Eddie Murphy, the Orel Hershiser of film comedy in that he can't seem to put together two solid outings in a row, is in fine form this time out in the dual roles of Kit and Jiff. Unlike his dual roles in THE NUTTY PROFESSOR, in which he could rely on makeup and special effects, here he uses only his own body and facial expressions to create the two characters, and he does so brilliantly. It's easy to forget what a tremendous talent Murphy is, because of the amount of garbage in which he stars, but when he's given a role he can sink his teeth into, he leaves wannabes like Chris Tucker in the dust. Kit has a manic, coiled energy, particularly when he's ranting about the fact that the number of times the letter "K" appears in a particular script is exactly divisible by three (and therefore a Ku Klux Klan reference); or that a reference to Shakespeare is really a veiled racial epithet, "spearchucker." Yet he segues effortlessly into the character of Jiff, whose idiocy is somewhat, and uncomfortably reminiscent of Stepin Fetchit (even more so than Jar Jar Binks). It is Jiff's kindness and the confidence he gains that keeps this portrayal from being problematic.
Steve Martin is contemporary comedy's Renaissance man. A talented and thoughtful writer, actor, and director, his portrayals have always been more interesting than they appear on the surface.

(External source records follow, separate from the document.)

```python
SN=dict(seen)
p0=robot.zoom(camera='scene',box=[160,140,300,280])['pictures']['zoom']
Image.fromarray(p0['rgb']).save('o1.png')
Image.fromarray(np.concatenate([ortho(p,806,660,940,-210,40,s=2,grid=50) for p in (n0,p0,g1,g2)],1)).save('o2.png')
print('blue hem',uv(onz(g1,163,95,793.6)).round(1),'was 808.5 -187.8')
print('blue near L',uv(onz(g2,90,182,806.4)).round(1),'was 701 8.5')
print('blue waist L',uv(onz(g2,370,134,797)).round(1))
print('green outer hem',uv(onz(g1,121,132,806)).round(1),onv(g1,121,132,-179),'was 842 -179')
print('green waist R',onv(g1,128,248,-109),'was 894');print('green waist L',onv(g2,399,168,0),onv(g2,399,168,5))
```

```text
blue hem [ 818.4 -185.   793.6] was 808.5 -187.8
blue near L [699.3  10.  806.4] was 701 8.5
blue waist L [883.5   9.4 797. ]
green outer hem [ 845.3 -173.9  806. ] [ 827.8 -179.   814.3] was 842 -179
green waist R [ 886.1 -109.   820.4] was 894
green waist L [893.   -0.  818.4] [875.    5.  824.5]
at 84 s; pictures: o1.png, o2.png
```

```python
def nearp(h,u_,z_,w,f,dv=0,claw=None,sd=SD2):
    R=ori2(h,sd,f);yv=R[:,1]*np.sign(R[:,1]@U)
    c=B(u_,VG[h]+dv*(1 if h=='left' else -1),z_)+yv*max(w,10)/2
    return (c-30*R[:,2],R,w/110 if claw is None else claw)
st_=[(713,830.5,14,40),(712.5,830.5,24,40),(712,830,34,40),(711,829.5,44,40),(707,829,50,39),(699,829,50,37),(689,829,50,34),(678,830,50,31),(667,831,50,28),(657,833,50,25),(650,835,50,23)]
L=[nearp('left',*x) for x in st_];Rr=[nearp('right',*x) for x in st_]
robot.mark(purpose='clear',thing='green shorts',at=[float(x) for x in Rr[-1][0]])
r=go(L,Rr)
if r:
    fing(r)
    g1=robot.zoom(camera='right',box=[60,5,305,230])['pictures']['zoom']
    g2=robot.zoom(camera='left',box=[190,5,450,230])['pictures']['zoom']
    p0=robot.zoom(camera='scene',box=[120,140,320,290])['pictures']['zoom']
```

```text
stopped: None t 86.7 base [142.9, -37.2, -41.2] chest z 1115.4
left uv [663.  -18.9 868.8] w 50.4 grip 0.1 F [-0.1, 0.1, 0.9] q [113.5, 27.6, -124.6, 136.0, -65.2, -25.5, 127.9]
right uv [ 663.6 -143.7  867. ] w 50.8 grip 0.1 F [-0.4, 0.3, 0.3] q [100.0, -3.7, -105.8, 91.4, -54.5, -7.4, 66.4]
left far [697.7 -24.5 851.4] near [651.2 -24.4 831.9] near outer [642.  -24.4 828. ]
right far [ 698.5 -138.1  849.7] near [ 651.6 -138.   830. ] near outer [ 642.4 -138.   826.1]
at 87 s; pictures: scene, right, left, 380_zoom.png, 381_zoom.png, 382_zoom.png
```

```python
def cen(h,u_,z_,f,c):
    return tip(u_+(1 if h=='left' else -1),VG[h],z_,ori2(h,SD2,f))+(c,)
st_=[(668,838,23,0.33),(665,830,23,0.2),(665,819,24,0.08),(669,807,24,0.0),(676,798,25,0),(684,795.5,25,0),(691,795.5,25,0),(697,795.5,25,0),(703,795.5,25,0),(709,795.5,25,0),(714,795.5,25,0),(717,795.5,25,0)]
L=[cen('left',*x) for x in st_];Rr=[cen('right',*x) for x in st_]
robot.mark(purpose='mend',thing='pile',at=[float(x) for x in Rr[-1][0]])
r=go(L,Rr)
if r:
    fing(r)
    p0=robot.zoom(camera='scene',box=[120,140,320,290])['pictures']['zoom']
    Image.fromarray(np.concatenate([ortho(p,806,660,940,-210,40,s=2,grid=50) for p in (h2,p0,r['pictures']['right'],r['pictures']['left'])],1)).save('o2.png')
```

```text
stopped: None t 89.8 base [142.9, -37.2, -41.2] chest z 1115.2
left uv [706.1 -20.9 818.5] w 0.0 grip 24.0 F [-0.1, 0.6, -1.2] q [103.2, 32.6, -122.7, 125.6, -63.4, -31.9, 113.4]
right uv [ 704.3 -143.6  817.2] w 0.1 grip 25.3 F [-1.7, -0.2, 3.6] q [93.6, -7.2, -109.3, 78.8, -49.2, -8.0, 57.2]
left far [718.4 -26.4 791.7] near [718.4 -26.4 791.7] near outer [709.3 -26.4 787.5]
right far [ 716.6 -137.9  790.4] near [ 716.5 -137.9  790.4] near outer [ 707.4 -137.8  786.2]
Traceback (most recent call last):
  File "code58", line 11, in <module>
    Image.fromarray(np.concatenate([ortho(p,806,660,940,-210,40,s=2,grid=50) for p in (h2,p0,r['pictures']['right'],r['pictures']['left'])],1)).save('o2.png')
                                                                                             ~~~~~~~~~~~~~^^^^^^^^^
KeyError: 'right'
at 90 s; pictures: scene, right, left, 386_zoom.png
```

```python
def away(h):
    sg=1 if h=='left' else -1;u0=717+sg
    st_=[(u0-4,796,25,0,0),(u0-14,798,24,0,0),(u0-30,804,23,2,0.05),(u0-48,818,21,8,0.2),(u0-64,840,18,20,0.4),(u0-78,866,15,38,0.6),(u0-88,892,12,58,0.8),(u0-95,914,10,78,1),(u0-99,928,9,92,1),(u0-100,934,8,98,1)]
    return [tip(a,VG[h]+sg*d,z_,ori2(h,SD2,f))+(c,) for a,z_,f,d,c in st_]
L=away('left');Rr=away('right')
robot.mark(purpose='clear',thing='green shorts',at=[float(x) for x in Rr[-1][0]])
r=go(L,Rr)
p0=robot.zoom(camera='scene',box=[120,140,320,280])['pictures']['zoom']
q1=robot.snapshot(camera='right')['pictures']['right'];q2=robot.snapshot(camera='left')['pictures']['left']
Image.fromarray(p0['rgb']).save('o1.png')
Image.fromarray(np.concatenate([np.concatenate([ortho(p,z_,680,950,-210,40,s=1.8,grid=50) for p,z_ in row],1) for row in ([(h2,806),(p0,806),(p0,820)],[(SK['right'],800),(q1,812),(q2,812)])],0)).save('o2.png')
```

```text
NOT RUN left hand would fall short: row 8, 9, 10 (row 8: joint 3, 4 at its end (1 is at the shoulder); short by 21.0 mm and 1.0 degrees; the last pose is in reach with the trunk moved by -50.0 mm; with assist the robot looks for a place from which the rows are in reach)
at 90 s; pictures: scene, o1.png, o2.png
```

A handsome man with peculiarly dead eyes, there is almost always an underlying sweetness to the characters he portrays. Even when poking fun at the film community (as he did also in L.A. STORY), his surface cynicism betrays an underlying idealism, a sense that if one just tries hard enough, little guys can win. Bobby Bowfinger is pathetic and sleazy. He steals Daisy's credit card while professing undying love. He doesn't pay his employees. Yet his enthusiasm is so infectious, we root for him even as we loathe him.
The supporting performances are all great. Heather Graham (who looks more like a young Shirley Knight every minute) is beginning to show some fine comedic gifts, and Kohl ("my parents must have been hippies") Sidduth is appropriately clueless as the leading man manqué. Perhaps the funniest supporting roles belong to the gentlemen who portray the border-jumping Mexicans Bowfinger rounds up as his film crew. Before you know it, they are sitting around the table, playing cards and debating the relative merits of CITIZEN KANE vs. GOODFELLAS.
If there is one flaw to BOWFINGER, it's that it too closely resembles 1994's ED WOOD, right down to the triumphant premiere at the end, with the beaming quasi-director taking it all in. I expected Bowfinger to say, "This is the one I'll be remembered for." Yet this is a minor complaint, really, because BOWFINGER is so flawlessly crafted, so perfectly timed, so well-acted, and cleverly written, that a little derivativeness can be easily forgiven. In a disappointing year for mainstream film thus far, BOWFINGER is a gem.